Monday, July 28, 2008

Post-Partem Depression

I am having a little trouble with post-tour depression today. It happens every year. It is a kind of withdrawal that I go through. It's a good thing I am not inclined to try harder drugs, because this is rough enough. I just don't know what to do with myself. But, I just discovered a new sport that might hold me over and help me get off my addiction to foreign bicycle racing. No, it's not mixed martial arts, it's called Red Sox baseball and it's a lot like the Tour de France.

First, there are frequent commercial breaks where the same adverts are repeated ad nauseum between the all too frequent self-promotional flogging of the host channel's other programming. I have a hard time believing all that promotion for Tap Out is going to pay dividends among the cycling aficionados. And I am now more sure than ever that I will never purchase a Cervelo or a Saab. On the other hand, I have a hankering for a Mojito right now. I liked that one every time I saw it. If they would cut out the part with the smarmy bartender, I would probably be drunk as a skunk on Mojito's right now. I like the Amsterdam ad on Red Sox games too. I want to go back there soon if only to meet the old guy who says "Ladies and Gentlemen, let's begin" in Dutch.

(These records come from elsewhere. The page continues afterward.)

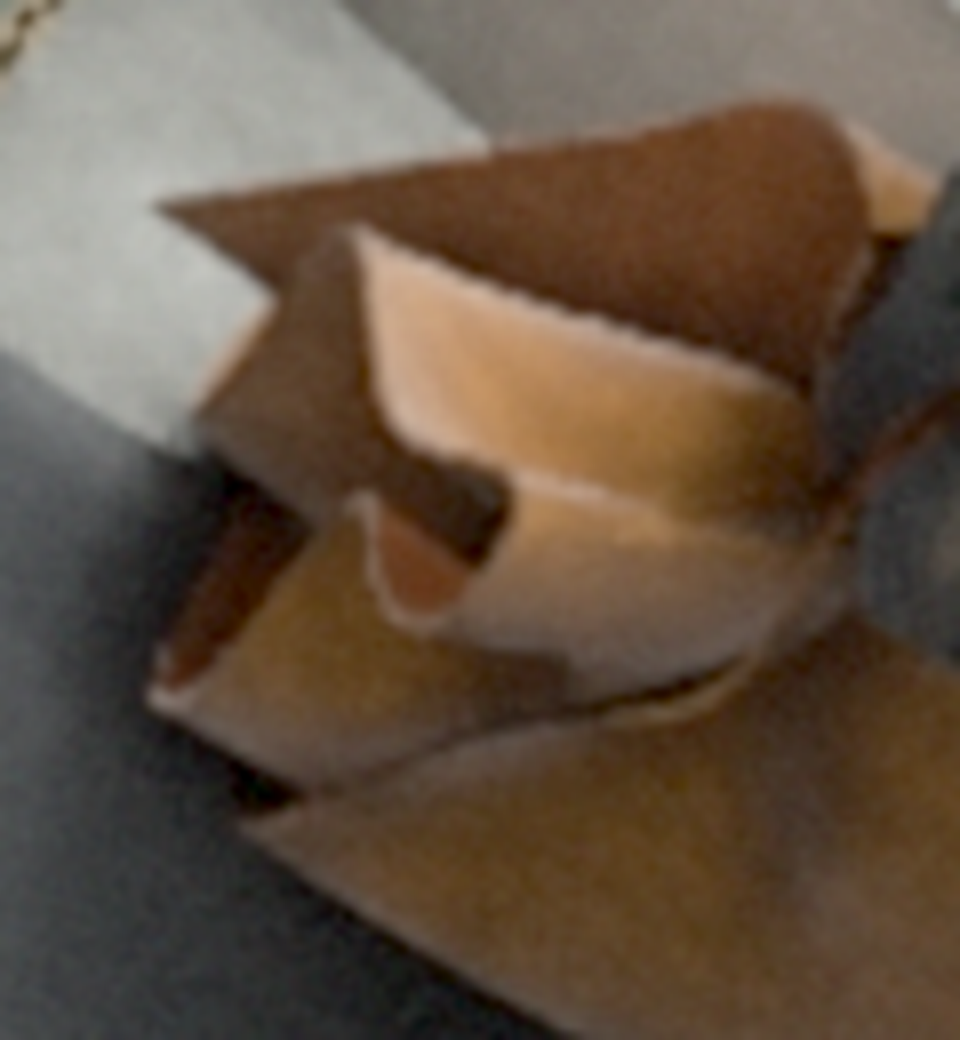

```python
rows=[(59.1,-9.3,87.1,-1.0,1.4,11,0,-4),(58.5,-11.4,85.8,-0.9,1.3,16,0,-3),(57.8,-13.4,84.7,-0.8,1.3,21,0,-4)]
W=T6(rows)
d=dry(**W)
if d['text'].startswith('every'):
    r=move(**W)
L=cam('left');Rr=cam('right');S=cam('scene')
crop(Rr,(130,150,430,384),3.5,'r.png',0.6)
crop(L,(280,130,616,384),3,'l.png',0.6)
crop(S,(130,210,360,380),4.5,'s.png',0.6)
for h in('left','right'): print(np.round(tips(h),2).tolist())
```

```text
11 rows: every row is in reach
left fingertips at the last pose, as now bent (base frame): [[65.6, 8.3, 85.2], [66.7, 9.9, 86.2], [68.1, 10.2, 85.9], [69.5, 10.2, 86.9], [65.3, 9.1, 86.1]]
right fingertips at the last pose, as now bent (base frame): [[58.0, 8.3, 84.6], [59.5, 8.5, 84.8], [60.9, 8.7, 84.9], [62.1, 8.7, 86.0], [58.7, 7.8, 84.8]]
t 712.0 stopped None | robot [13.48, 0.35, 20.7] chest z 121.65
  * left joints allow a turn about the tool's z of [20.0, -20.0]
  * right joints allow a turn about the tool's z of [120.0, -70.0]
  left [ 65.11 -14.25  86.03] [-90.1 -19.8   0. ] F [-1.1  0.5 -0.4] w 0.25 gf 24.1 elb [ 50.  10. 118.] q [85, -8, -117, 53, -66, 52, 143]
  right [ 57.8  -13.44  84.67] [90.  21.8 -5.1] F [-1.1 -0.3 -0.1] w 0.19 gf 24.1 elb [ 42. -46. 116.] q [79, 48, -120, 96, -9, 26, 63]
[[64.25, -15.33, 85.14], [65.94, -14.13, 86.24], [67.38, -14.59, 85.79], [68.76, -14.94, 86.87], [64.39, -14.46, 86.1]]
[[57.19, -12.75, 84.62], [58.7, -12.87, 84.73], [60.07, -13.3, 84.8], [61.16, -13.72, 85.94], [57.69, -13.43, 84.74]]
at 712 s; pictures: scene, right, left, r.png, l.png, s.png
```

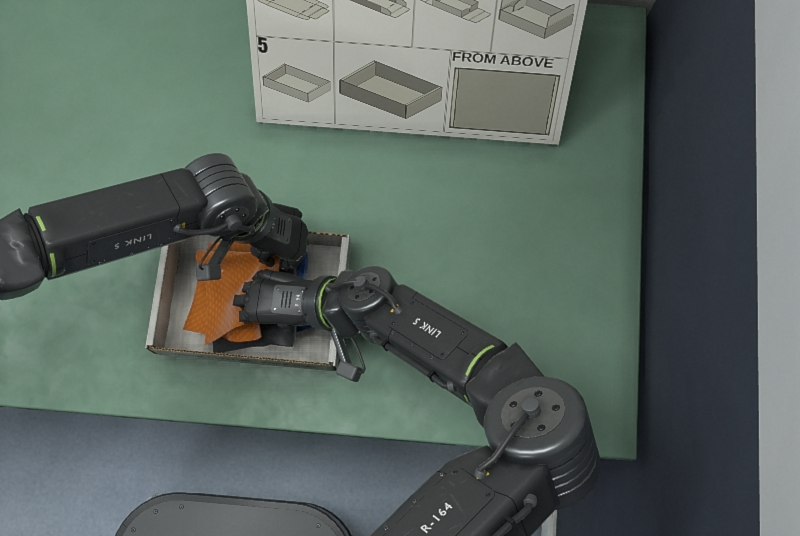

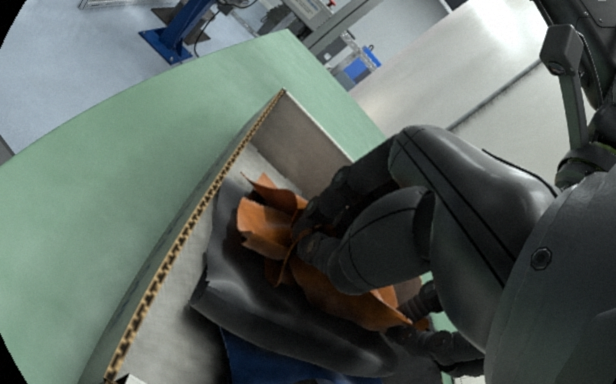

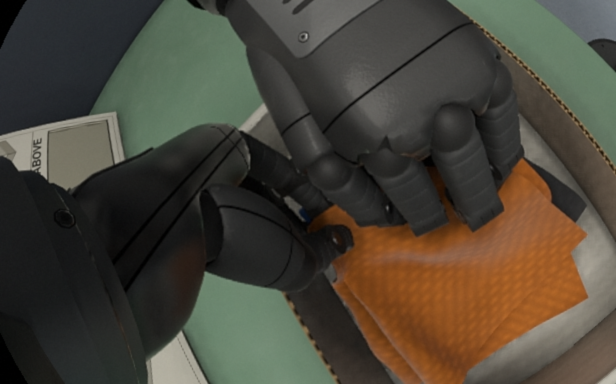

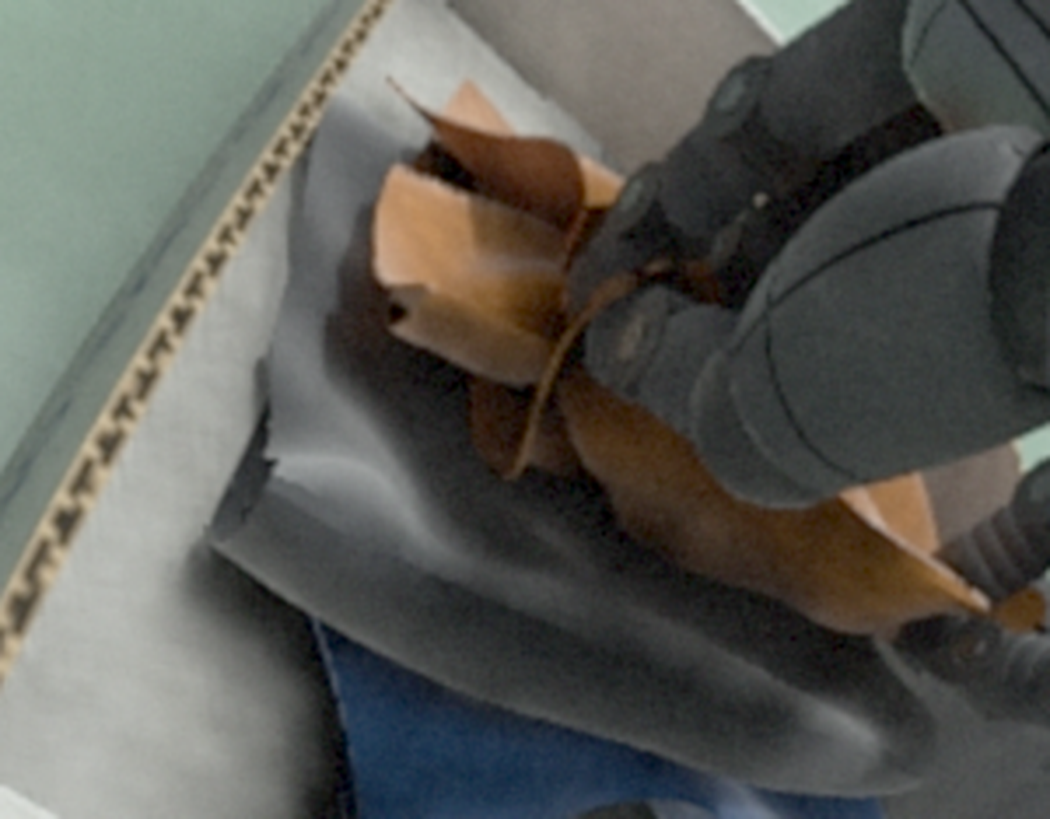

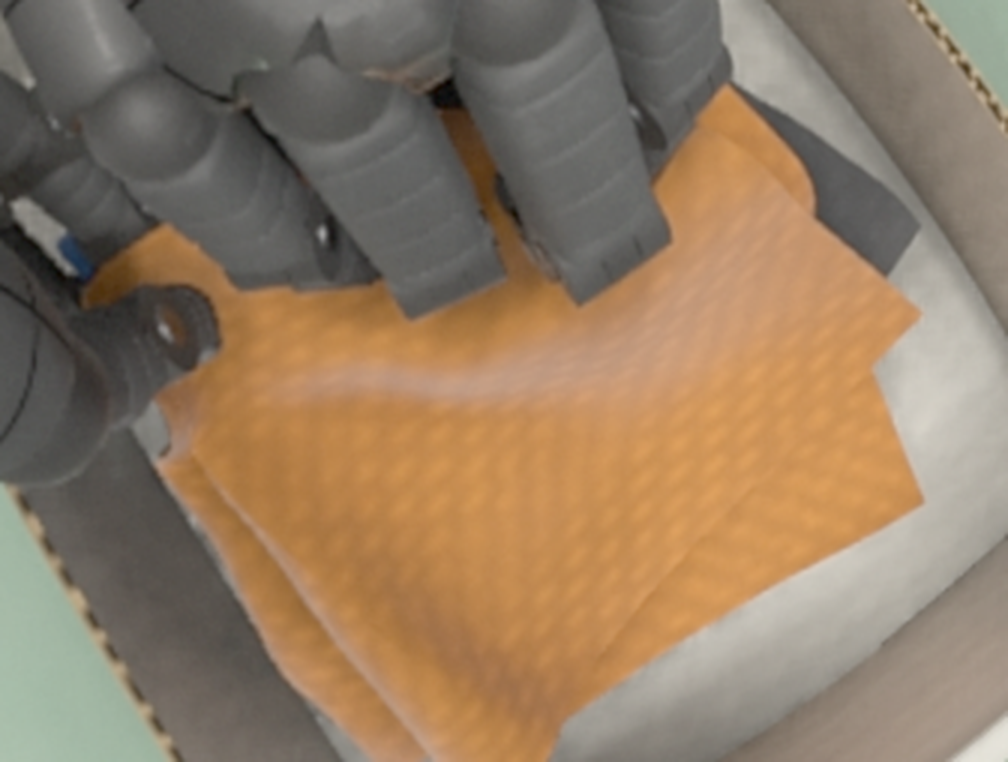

Also, this baseball thing, like the TdF, is usually only available on obscure cable networks except on the weekends when it sometimes makes an appearance on the big networks. Just like Phil and Paul at the TdF, there are two very good announcer/commentators (Remy and Orsillo) and a cast of not so good wannabees, especially on the big networks. Who was that breathy commentator on CBS's weekend coverage of the TdF? I hated him. He made everything sound oh so melodramatic but obviously knew nothing. The Tim McCarver of bike race commentary.

It seems that stimulants and steroids are common in both sports and the authorities are finally catching wise in hopes of saving what is left of their reputations. But there is no need to worry, the fans were willing to turn a blind eye for years, they will come back once the appearance of propriety is restored.

They play almost every day with only an occasional day off to annoy us addicts and make us appreciate them all the more when they do play.

As observed by George Carlin, we don't know when a baseball game is going to end, but it somehow fits into a three-hour broadcast, just like the TdF.

That's all I got for now. Feel free to add your own in the comments (please comment, it's lonely here all by myself without Phil Liggett, Paul Sherwen and Bob Roll).